Теперь красавец медленно обращает профиль к темному зрительному залу, под ровными, округлыми густыми бровями из черных зрачков сверкает нетерпеливый и беспокойный взор, быстро перескакивая от одной точки к другой. Так настоящий охотник высматривает добычу, готовый одним прыжком броситься на намеченную жертву. Но пока что — взор этот только мерцает, не загорелся еще ярким пламенем, а медленно ощупывает ряды лож и, минуя мужчин, оглядывает, как продажный товар, женщин. Незнакомец рассматривает их одну задругой, выбирая, как знаток, и чувствуя, что и они рассматривают его; при этом слегка приоткрываются сластолюбивые губы, и зарождающаяся улыбка этого сочного рта южанина теперь впервые обнаруживает белоснежную, сытую, чувственную челюсть. Пока эта улыбка еще не имеет в виду какую-либо одну женщину, пока она еще обращена ко всем — к женщине как таковой. Но вот он приметил в одной из лож знакомую: его взор сразу становится сосредоточенным; бархатный и вместе с тем искрящийся блеск сразу заливает глаза, которые только что глядели нагло-вопрошающе, левая рука отделяется от шпаги, правая хватает тяжелую шляпу с перьями, и так он подходит к ней, с еле уловимым приветом на устах. Мускулистая шея грациозно сгибается для поцелуя над протянутой рукой, он тихо говорит ей что-то. И по смятению и смущению дамы ясно заметно, как нежно и томно звучит для ее слуха этот певучий голос; затем она оборачивается и представляет незнакомца своим спутникам: «шевалье де Сейнгаль». Поклоны, церемонии, учтивости, гостю предлагают место в ложе, от которого он скромно отказывается; обмен любезностями переходит, наконец, в беседу.

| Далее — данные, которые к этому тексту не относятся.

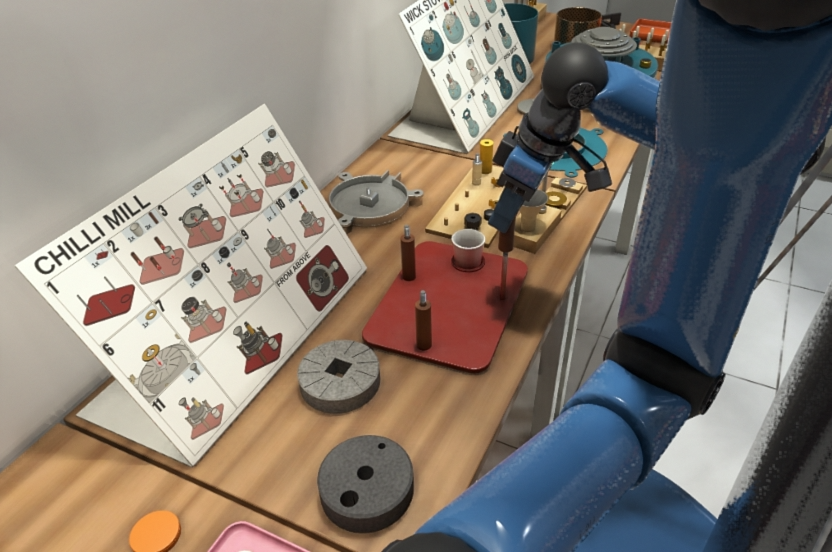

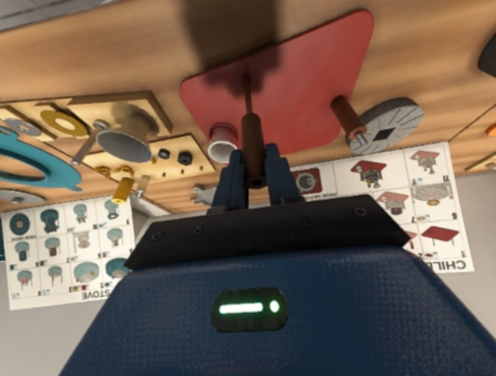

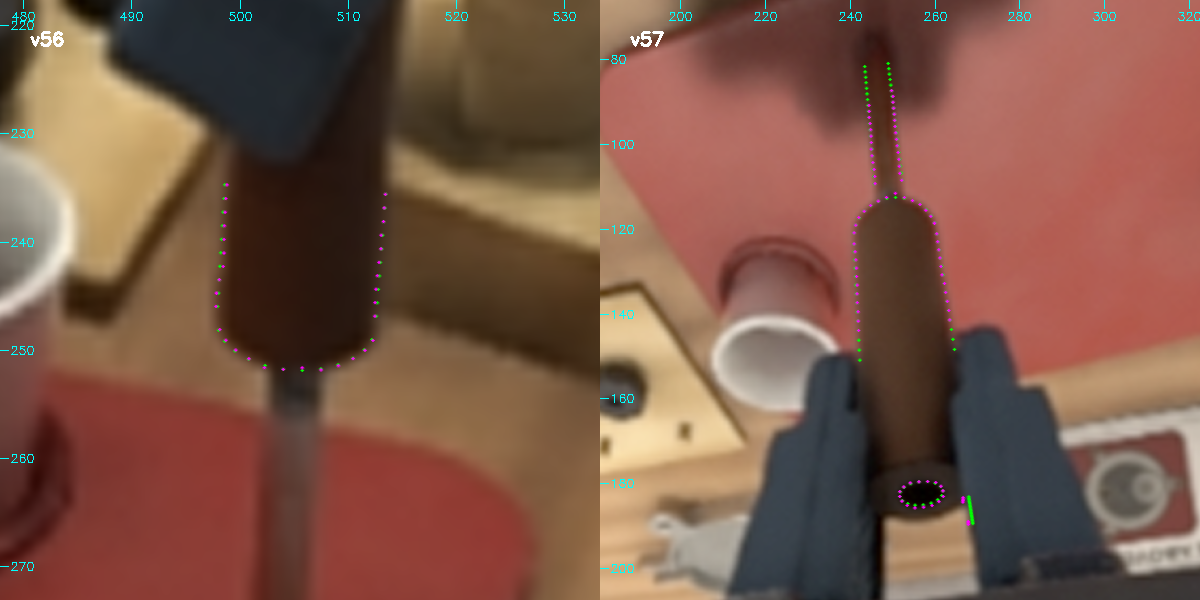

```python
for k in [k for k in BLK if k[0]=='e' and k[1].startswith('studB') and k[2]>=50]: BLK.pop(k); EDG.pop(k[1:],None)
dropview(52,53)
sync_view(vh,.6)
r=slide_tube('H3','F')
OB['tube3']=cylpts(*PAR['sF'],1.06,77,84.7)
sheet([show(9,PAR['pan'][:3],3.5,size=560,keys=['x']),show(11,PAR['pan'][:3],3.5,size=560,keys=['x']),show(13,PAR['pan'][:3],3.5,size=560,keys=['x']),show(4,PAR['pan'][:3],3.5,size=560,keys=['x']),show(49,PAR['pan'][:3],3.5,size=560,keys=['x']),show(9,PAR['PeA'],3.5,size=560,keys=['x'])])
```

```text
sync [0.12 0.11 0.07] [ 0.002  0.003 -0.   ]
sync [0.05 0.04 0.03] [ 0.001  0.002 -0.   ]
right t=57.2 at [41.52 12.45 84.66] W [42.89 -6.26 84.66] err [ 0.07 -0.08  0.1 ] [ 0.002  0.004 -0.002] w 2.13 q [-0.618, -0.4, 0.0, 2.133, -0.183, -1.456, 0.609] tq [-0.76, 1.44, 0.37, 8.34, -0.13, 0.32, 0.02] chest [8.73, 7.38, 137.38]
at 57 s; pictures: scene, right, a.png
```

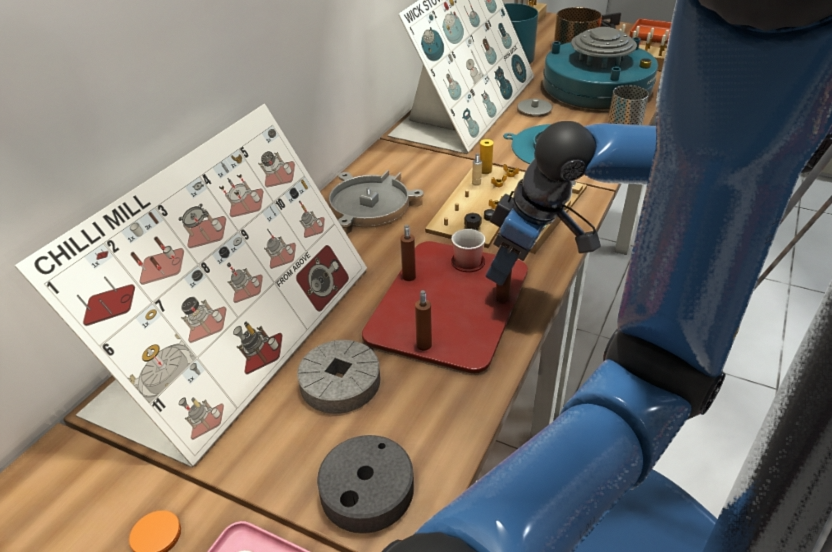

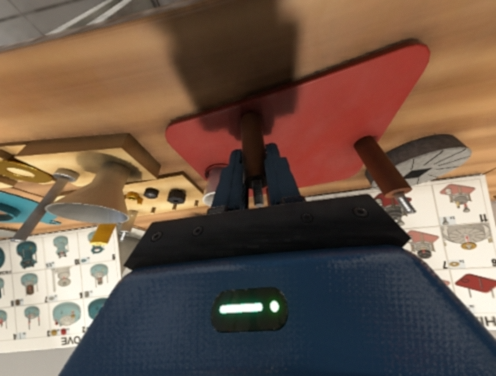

Постепенно Казанова возвышает голос, направляя слова через головы окружающих. Он по-актерски придает гласным мягкую певучесть, а согласным — ритмическую раскатистость. И все слышнее раздается его голос из рамок ложи, громкий и настойчивый, ибо он хочет, чтобы насторожившиеся соседи слышали, как остроумно и свободно разговаривает он по-французски и по-итальянски, как ловко цитирует Горация… Как бы невзначай кладет он руку в перстнях на барьер ложи таким образом, чтоб издалека можно было видеть дорогие кружевные манжеты и, прежде всего, блеск громадного солитера на его пальце. Теперь он предлагает кавалерам из усыпанной алмазами табакерки мексиканский нюхательный табак «Мой друг, испанский посланник, прислал мне его вчера с курьером», доносятся его слова в соседнюю ложу, а когда один из кавалеров вежливо восхищается миниатюрой на табакерке, он бросает небрежно, но достаточно громко, чтобы его слова распространились по залу: «Подарок моего друга и милостивого государя, кельнского курфюрста».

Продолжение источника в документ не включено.